HAYNE J: Well, we have read it all, Mr Hughston. You have had your 20 minutes, how long do you really want?
MR HUGHSTON: Your Honour, just one or two more minutes. If I could say that ‑ ‑ ‑
KIRBY J: Well, I think we had better be even-handed with you, although I notice there ‑ ‑ ‑
HAYNE J: There is a raft of respondents who presumably are all going to assert 20 minutes. Have you reached an arrangement, Mr Hughston, with the other respondents?
MR HUGHSTON: No, I have not. Well, yes ‑ ‑ ‑
MR HILEY: …..15 minutes of my time, your Honour.
KIRBY J: Well, you have been given a little trade-off.
MR HUGHSTON: A little lifeline, thank you. Your Honour, I will be brief.
KIRBY J: We will hold you to that, Mr Hiley.
MR HUGHSTON: Can I say in relation to the complaint that the evidence was not properly considered. We have referred to in our written argument the fact that the Federal Court was satisfied that his Honour had in fact considered all of the evidence ‑ ‑ ‑
KIRBY J: Well, we know all that, we know all that.
MR HUGHSTON: ‑ ‑ ‑ and they also considered that that evidence did not bear upon the issue of interruption, that the evidence was basically about childhood memories, but none of those older witnesses gave evidence about the continuation into their adulthood of the practices and customs which they observed as children. Now, that is an important finding.
KIRBY J: Yes, all right.
MR HUGHSTON: Your Honours, in relation to this complaint that his Honour did not properly consider the evidence or did not make findings, the Full Court has found that his Honour did consider the evidence. The applicants concede that the evidence would support the finding of substantial interruption. The only relief they seek is that the matter be remitted to the judge for reassessment on the existing evidence. All that would occur in that circumstance is that his Honour with the evidence to justify his conclusion would come to the same conclusion but he would cross the t’s and dot the i’s to give the additional factual findings that the applicants have sought.
KIRBY J: Well, that is not an assumption one should make about judges. If judges are told by an appellate court that they have not taken into account a particular evidence – I mean, I have myself sat in appeals where that has happened to me, and I have considered evidence and changed my mind.

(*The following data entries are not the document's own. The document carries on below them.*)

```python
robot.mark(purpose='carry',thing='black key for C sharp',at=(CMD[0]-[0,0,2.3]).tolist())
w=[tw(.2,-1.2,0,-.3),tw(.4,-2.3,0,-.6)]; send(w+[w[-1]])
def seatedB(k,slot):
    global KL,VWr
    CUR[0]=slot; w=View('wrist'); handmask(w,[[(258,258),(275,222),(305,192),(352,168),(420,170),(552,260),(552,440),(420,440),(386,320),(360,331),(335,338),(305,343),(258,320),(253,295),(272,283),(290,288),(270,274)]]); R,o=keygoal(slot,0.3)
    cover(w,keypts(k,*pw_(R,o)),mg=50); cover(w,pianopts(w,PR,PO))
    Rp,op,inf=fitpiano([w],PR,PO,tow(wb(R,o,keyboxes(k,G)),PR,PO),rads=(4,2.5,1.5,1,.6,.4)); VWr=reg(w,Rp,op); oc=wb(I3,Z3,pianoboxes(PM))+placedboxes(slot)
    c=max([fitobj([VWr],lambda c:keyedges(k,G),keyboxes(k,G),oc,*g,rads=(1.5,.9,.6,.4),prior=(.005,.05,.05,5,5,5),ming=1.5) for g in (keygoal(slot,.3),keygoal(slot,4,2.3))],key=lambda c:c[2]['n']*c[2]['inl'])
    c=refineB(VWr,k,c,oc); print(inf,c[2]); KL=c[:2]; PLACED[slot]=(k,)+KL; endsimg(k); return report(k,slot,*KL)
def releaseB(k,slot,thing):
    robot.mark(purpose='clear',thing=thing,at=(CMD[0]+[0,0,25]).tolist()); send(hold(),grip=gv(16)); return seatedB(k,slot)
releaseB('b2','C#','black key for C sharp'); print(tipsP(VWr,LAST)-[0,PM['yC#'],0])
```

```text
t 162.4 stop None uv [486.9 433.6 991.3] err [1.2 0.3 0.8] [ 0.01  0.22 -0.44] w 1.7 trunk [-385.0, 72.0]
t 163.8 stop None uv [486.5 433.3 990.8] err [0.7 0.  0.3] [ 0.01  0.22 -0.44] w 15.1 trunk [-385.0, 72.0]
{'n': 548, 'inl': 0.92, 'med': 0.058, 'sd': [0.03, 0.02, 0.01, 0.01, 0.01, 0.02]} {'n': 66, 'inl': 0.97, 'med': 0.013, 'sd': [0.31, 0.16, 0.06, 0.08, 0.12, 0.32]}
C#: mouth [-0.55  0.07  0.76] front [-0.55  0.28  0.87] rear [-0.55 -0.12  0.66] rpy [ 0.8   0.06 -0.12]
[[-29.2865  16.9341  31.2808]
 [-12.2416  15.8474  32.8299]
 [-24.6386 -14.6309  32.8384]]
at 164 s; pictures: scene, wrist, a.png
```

MR HUGHSTON: Your Honour, the argument of the applicants is not that he did not consider the evidence. The Full Court has found that he did, and there is no challenge to that, he fully considered it. Their argument is what the Full Court described as a process type complaint in that he did not make specific findings about that period of interruption sufficient to disclose his reasoning process, so there is no complaint that he did not consider. If your Honours please, the red light has gone.

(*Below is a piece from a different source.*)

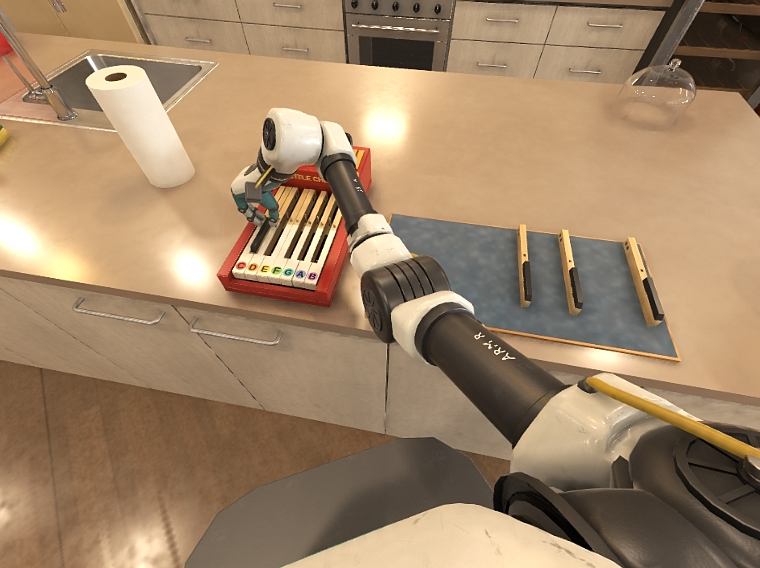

KIRBY J: Yes, there might be a view that for the Aboriginal people process is important.
MR HUGHSTON: If your Honour pleases. May it please the Court.
KIRBY J: Yes, Mr Hiley. Now, you have lost about a quarter of an hour of your time.

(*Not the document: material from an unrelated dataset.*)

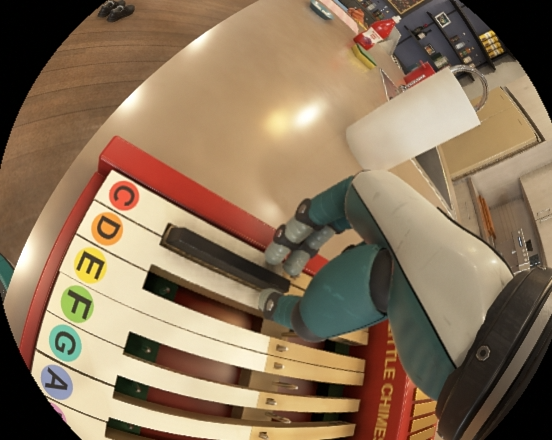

MR HILEY: I did not think he spoke for that long.
KIRBY J: Well, we will say 10 minutes.
MR HILEY: Thank you, sir. If the Court pleases. Really just two further points to add. One is ‑ ‑ ‑
HAYNE J: Are they different or are they repetitions, Mr Hiley?
MR HILEY: I will try not to be repetitious, your Honour.
HAYNE J: You will not be repetitious, please.
MR HILEY: Yes. One, your Honour, in response to your Honour Justice Kirby’s points regarding the recency or otherwise of the interruption, and your Honour, of course, is aware that Yorta Yorta was late 19th century, we are now talking about a period in the 20th century. The facts in that case, however, did turn around a certain period of time, during the mission period, it was only a period of 10 or 15 or 20 years, so in a sense it was an interruption that occurred during a short period of time, and that, of course, had ‑ ‑ ‑
KIRBY J: It was in the 19th century.
MR HILEY: It was in the late 19th century.
KIRBY J: Whereas this is - they are talking about something between 1910 and 1950, as I understand it.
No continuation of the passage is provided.